The risks of equitable sharing should not be underestimated, especially when people are given the power to make their data fully public. Bobe himself has an Open Humans account linked to his PGP data, and some brief online sleuthing reveals that he is nearsighted, suffers from asthma, and is an asymptomatic carrier for the genetic disease hemochromatosis. This information isn’t terribly sensitive (Bobe’s large glasses are a dead giveaway about his eyesight anyway), but the ease with which it can be found does illustrate why members of the public might be uneasy about opening up their data. In a more extreme case, a PGP participant with a serious health problem might have very real concerns about how sharing this information could affect her insurance policies.
Even citizen scientists who don’t want to make their information fully public, however, can use Open Humans to make their participation in research more meaningful. An individual’s catalogue of intestinal bacteria collected for American Gut may be interesting on its own, but it becomes even more powerful when researchers can link it to the same person’s genome sequence through the PGP. That principle applies whether volunteers choose to share their data only with specific individuals, or with the entire Internet.

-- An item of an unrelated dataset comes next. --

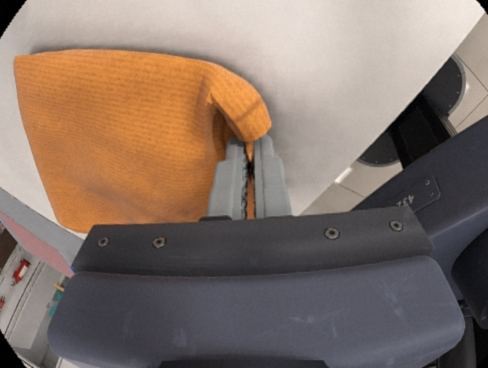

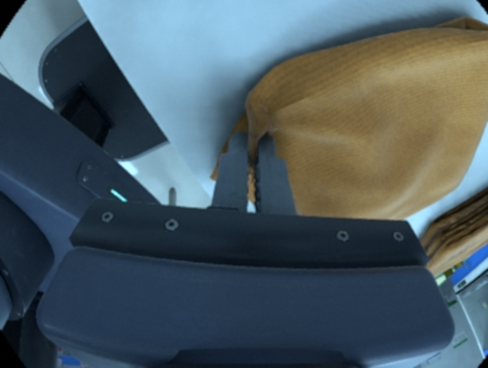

The promise of linking datasets from separate, interrelated projects also gives scientists an incentive to try out equitable data sharing, knowing that the data they gather could become richer by plugging it into the Open Humans network. As the project progresses, PersonalGenomes.org will seek out new research partners to expand the wealth of information that could be contained in any single member’s profile. “It certainly would be nice to try to find more research studies that have more synergy together, where you could have more sophisticated hypotheses when you bring together these four different datasets,” says Bobe.
Even more significant than joining together multiple datasets is Open Humans’ goal of creating a central hub for equal access research, bringing new citizen scientists into the fold and connecting old ones with a wider range of studies. Research on human subjects is still overwhelmingly a top-down affair, with data and recruitment closely controlled by the research institutions in charge, but enthusiasts like Bobe see the model shifting to more open and volunteer-driven practices.

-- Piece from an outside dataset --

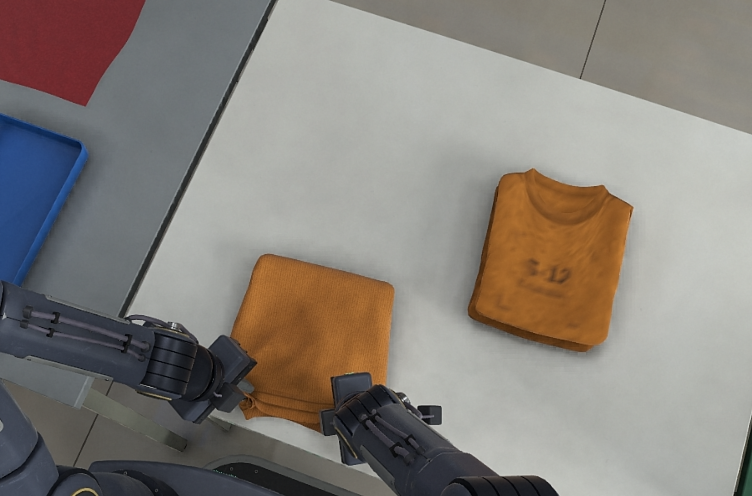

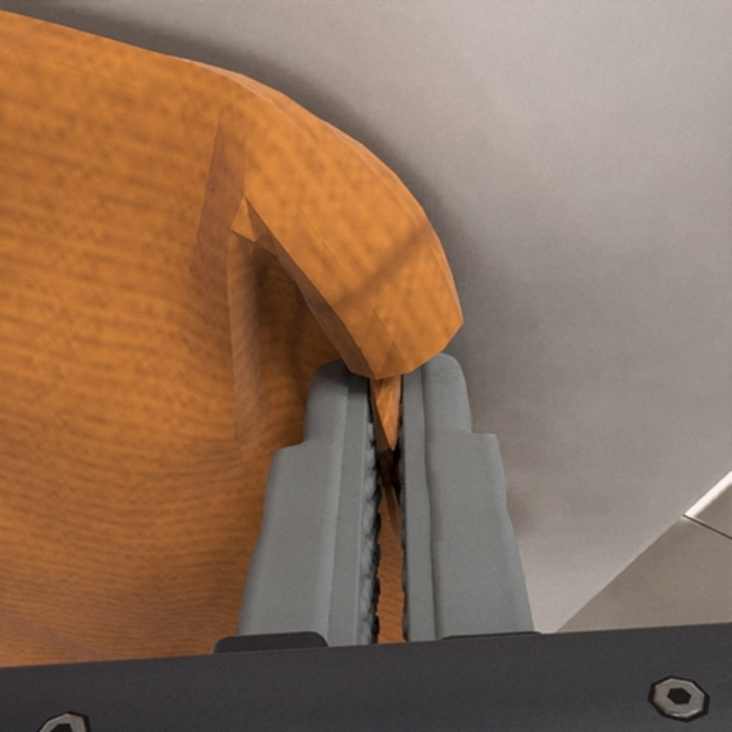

“I think these mobile tools and platforms will help make this something of a cultural activity, where it becomes a normal part of life to enroll in a few research studies every year,” he says. “I think it’s going to be the main way of doing science.”
It’s an optimistic vision, but working with members of the PGP, Bobe has seen plenty of enthusiasm for research when it offers participants something back. Less than a month after launch, Open Humans already contains over 1,000 profiles — some from members of its three partner projects, and many from members of the public who are just intrigued by the possibility of becoming more involved in science.
As more of these members start to post their data on the network, Open Humans will also conduct a little study of its own, asking participants whether sharing data has led to any benefits or harms in their lives. Open data in the Internet age is still a contentious issue, and as Bobe and his colleagues work to create a safe space for new models of research, they plan to learn from this first generation of data sharing pioneers. As technology and changing healthcare practices continue to expose more of our information to the World Wide Web, projects like Open Humans may provide an early picture of how an “open sourced” human can live and thrive.